Creative Commons 'BY-SA' version 4.0 license
Abstract

Genomic sequencing is at the forefront of biological research, in part due to the ever-increasing accessibility of sequencing technology. What used to take an entire lab devoted solely to nucleotide sequencing, can now be accomplished by a single person on a tiny USB device plugged into an old laptop. Around 80% of this data is microbial in nature: originating from Bacteria, Archaea, or viruses. Generally, the goal of this sequencing is to identify and analyze the genes that occur within the DNA (or RNA). This is because it is the genes that carry out the functions and are the building blocks of every cell. Frameshifts, where coding sequences switch between frames on the collinear strand, are ubiquitous in this genomic data, as both artificially induced sequencing error and naturally occurring cellular processes. These frameshifts break the genes into different frames, which confound downstream gene prediction analysis, since all current genome-based analyses of microbes uses methods that are remiss when it comes to identifying these frameshifts.
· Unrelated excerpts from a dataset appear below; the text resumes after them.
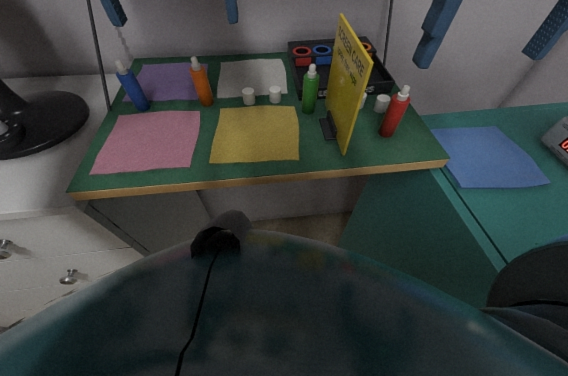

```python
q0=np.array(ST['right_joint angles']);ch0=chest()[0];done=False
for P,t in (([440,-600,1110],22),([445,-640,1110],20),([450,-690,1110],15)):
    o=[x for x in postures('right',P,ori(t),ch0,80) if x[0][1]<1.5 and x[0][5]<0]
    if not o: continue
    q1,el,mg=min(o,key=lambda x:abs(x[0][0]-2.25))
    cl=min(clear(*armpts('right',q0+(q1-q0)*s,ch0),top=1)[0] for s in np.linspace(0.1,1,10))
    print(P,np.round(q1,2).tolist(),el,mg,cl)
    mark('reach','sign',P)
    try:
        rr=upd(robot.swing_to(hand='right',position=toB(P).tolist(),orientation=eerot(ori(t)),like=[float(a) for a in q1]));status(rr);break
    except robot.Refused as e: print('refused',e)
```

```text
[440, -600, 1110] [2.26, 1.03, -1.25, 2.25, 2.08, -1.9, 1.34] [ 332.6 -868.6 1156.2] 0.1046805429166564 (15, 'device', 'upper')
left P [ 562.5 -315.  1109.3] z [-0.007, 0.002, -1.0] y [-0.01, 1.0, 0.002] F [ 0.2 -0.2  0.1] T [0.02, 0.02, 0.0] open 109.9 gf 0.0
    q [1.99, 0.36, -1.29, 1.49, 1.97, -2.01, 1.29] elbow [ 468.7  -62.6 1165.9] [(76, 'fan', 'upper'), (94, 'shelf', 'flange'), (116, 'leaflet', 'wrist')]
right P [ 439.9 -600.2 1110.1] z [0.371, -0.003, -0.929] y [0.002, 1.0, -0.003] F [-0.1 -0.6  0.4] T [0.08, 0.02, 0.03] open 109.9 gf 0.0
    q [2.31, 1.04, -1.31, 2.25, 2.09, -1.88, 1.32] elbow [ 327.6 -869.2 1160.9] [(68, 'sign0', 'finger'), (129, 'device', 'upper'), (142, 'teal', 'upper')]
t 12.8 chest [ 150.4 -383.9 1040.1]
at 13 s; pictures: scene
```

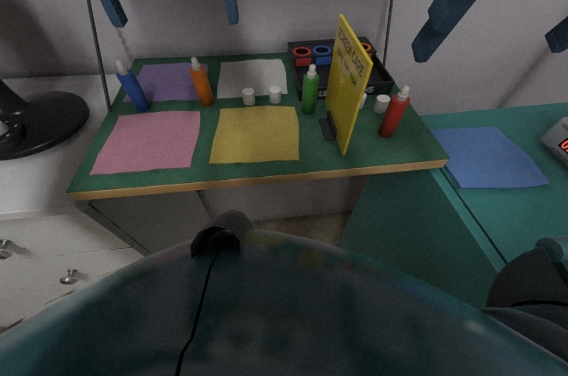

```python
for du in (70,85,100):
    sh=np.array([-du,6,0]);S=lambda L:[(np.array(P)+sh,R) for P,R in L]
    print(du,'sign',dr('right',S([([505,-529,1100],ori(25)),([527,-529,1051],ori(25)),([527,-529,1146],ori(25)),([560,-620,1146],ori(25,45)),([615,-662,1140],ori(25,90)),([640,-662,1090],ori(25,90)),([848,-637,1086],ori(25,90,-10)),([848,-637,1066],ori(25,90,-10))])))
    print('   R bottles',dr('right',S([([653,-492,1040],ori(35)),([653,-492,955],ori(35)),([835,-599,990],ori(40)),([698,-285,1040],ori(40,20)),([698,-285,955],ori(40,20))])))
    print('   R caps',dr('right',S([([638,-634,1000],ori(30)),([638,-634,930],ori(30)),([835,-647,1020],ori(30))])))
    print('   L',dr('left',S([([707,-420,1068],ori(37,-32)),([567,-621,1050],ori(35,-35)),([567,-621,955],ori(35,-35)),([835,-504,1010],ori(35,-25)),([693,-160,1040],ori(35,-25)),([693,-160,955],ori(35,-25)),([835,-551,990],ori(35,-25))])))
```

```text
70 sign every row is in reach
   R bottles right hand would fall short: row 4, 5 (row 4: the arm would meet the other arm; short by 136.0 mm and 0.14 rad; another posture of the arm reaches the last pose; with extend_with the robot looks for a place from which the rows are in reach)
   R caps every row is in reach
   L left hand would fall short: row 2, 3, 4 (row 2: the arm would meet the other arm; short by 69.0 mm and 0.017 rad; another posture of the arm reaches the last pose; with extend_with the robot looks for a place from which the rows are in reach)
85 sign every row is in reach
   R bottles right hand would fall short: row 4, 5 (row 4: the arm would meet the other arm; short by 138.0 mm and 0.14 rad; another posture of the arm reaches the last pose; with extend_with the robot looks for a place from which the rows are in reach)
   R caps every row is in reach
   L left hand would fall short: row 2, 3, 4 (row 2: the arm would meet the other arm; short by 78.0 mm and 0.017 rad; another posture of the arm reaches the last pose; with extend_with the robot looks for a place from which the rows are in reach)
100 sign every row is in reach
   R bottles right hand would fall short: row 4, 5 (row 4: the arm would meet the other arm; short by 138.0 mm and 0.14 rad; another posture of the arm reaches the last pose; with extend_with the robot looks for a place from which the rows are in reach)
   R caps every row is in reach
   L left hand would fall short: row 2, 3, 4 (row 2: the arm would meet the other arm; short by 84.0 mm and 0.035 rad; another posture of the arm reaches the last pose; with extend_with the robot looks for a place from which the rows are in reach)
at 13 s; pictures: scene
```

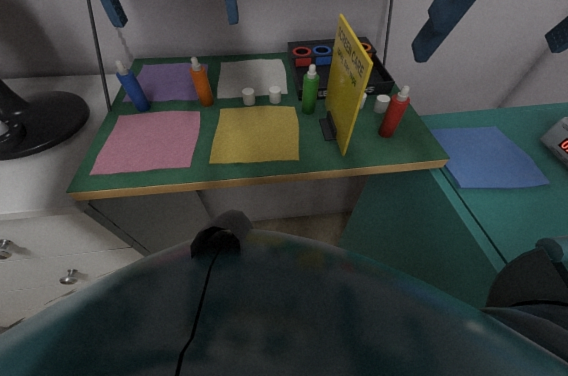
In order to improve current genomic research, we developed software that is able to identify both artificial and natural frameshifts within an input genome using a convolutional neural network to classify fixed-size windows taken from a genome in a scrolling manner. Windows that come from a coding gene are classified as such while windows taken from intergenic regions or out-of-frame with a coding gene are not classified as coding. The individual window predictions are then analyzed by a change-point algorithm to detect when a coding gene begins or ends.